Brazil economy well-placed for election year swings

Tuesday February 23, 2010 09:17:17 AM GMT

BRAZIL-ECONOMY/ELECTION (ANALYSIS)

* Policymakers have more tools to contain volatility
* Macroeconomics have become more stable
* Uncertainty remains, but is not a looming fear

By Luciana Lopez

SAO PAULO, Feb 23 (Reuters) - Brazil's economy is better-positioned to weather election-year volatility than at any time in the recent past, buoyed by a more solid economic base and a greater range of policy tools.

In recent years, presidential elections such as the one slated for Oct. 3 brought wide swings in financial markets, including stocks and foreign exchange, even when the favored candidates were incumbents with well-known positions.

But stronger fundamentals and a wider range of economic tools mean policymakers have more options to preserve stability and contain fluctuations this year.

"The economy is more mature," said Alessandra Ribeiro, an economist with Tendencias consultancy in Sao Paulo. "There are instruments to deal with volatility, things we never had in the history of this country."

Among those tools are the country's now-considerable reserves. As recently as 2005, they stood at $53.8 billion.


But the central bank, under its current president, Henrique Meirelles, has aggressively bought dollars. As of Feb. 19 reserves totaled about $240.7 billion - the sixth-largest in the world as of December last year, according to the CIA World Factbook.

"In the last few years, Brazil has become a net dollar creditor," said Tito Cordella, lead economist for Brazil with the World Bank. "Now Brazil lends in dollars, it doesn't borrow in dollars."

Those reserves have been credited with helping Brazil ride out the global economic crisis. Latin America's biggest economy emerged from a six-month recession last year in the second quarter, well ahead of many more developed nations.

Brazil's growth last year helped draw investors even as other nations struggled. The benchmark Bovespa stock index <.BVSP> jumped about 83 percent in 2009, and the currency, the real , strengthened 34 percent against the dollar.

In contrast, the Bovespa lost 26.2 percent in 2002 through Oct. 27, when President Luiz Inacio Lula da Silva was first elected after a volatile campaign marked by doubts about the former union leader's ability to steer the Brazilian economy.

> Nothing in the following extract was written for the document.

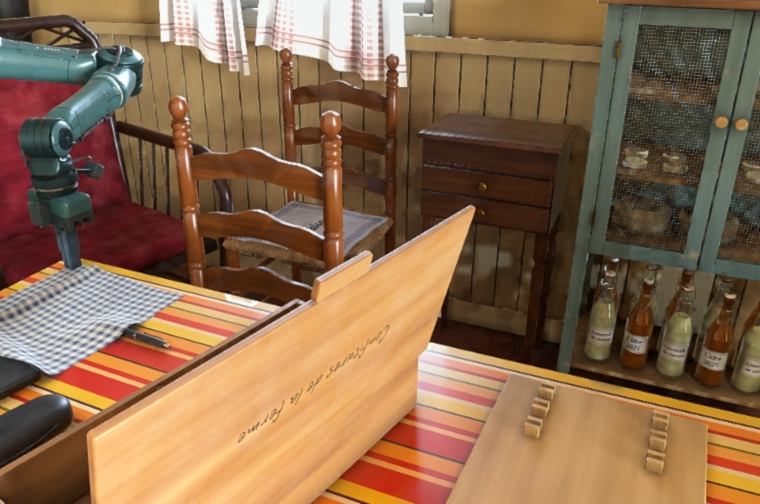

"There's no doubt it's completely different now," Cordella said. "I do not see much election year volatility."

PATH LAID IN 1990s

The groundwork for a more developed economy began earlier.
In 1999, when Lula's predecessor, Fernando Henrique Cardoso, was president, the market forced Brazil to devalue its grossly overvalued currency after it burned billions in reserves in a vain attempt to prop up the real.
The government then opted to let the real float to absorb shocks in the world economy and help control inflation.

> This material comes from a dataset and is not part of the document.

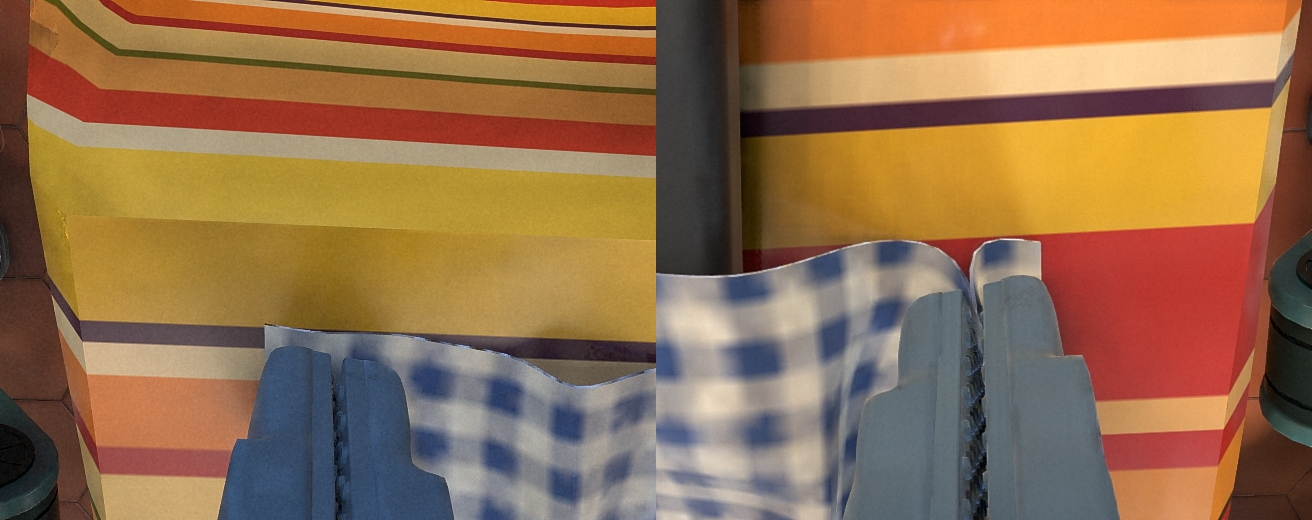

"Under a fixed exchange regime, movements tended to be much more abrupt," Ribeiro said. "Under a floating exchange regime, they're a lot smoother."

That same year, the government began targeting inflation, using that mark as a guide when setting interest rates.
The Selic, the benchmark interest rate, reached as high as 45 percent in 1999. In contrast, last year, policymakers hacked 500 basis points off the Selic, and on Jan. 27 they held it at a record-low 8.75 percent for a fourth straight meeting.

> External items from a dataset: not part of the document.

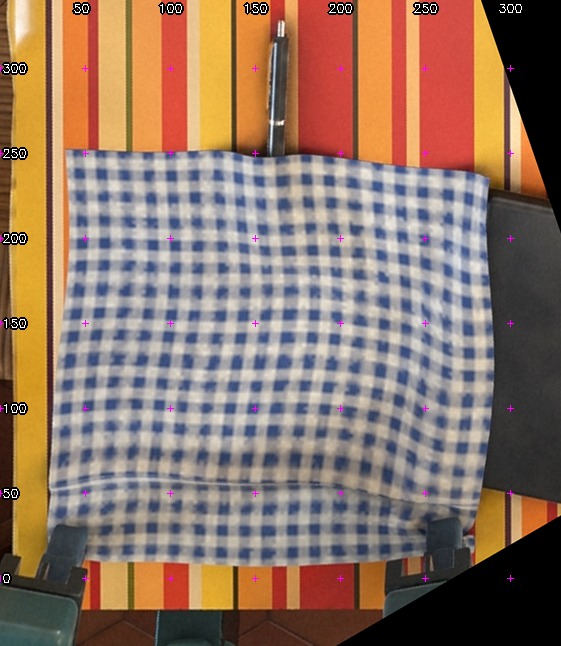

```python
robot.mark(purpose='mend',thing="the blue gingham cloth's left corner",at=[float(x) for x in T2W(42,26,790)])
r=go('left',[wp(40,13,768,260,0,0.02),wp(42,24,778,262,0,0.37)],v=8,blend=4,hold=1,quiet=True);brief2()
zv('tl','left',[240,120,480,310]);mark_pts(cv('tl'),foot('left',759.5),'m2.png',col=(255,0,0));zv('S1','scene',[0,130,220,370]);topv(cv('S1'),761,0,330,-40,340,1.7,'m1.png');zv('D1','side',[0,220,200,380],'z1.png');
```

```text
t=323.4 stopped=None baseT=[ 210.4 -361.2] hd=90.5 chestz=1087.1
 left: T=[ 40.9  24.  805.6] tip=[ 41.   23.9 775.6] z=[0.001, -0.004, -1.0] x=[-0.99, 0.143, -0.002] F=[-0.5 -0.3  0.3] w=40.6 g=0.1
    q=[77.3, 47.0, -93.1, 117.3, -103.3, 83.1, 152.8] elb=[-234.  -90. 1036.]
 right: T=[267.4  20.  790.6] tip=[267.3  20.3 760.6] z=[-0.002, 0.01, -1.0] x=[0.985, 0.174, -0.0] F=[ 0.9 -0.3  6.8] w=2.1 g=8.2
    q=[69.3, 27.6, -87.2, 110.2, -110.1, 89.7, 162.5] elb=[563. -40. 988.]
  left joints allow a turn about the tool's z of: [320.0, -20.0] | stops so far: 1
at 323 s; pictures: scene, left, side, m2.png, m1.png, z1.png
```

Twelve-month inflation through January tallied 4.59 percent, well within the government's target of 4.5 percent plus or minus two percentage points for the year.
Those measures, among others, helped turn around a country long viewed cynically even among its own people.

Brazil's gross domestic product averaged 1.9 percent growth a year from 1987 to 1997, according to the World Bank. From 1997 to 2007, that average jumped to 2.8 percent.
While lagging emerging market peers such as China and India, those numbers are solid for Brazil.


In the most recent central bank survey of local economists, analysts pegged Brazil's 2010 GDP growth at 5.5 percent.

"The macro position is consolidated now," said Zeina Latif, chief economist at ING in Sao Paulo. "This reflects the value that Brazilian society has given to low, moderate inflation."
In September, Moody's became the last of the three major ratings agencies to stamp Brazil's sovereign debt investment grade, a nod of approval that seemed to seal the country's move into the ranks of more stable economies.
Moody's cited the high level of reserves and Brazil's swift exit from recession as among the reasons for the upgrade.

Yet uncertainty remains, especially as the presumed major presidential candidates -- Dilma Rousseff, of the ruling Workers' Party, and Jose Serra, of the centrist PSDB -- have said relatively little about their monetary or fiscal positions.

Each has indicated, though, that they are unlikely to stray far from the path laid in recent years. That is in marked contrast to past elections, which were seen as riskier.

"This is much less of a transformational election than in the past," said Geoffrey Dennis, Latin America strategist for Citigroup. "It's going to be relatively minor."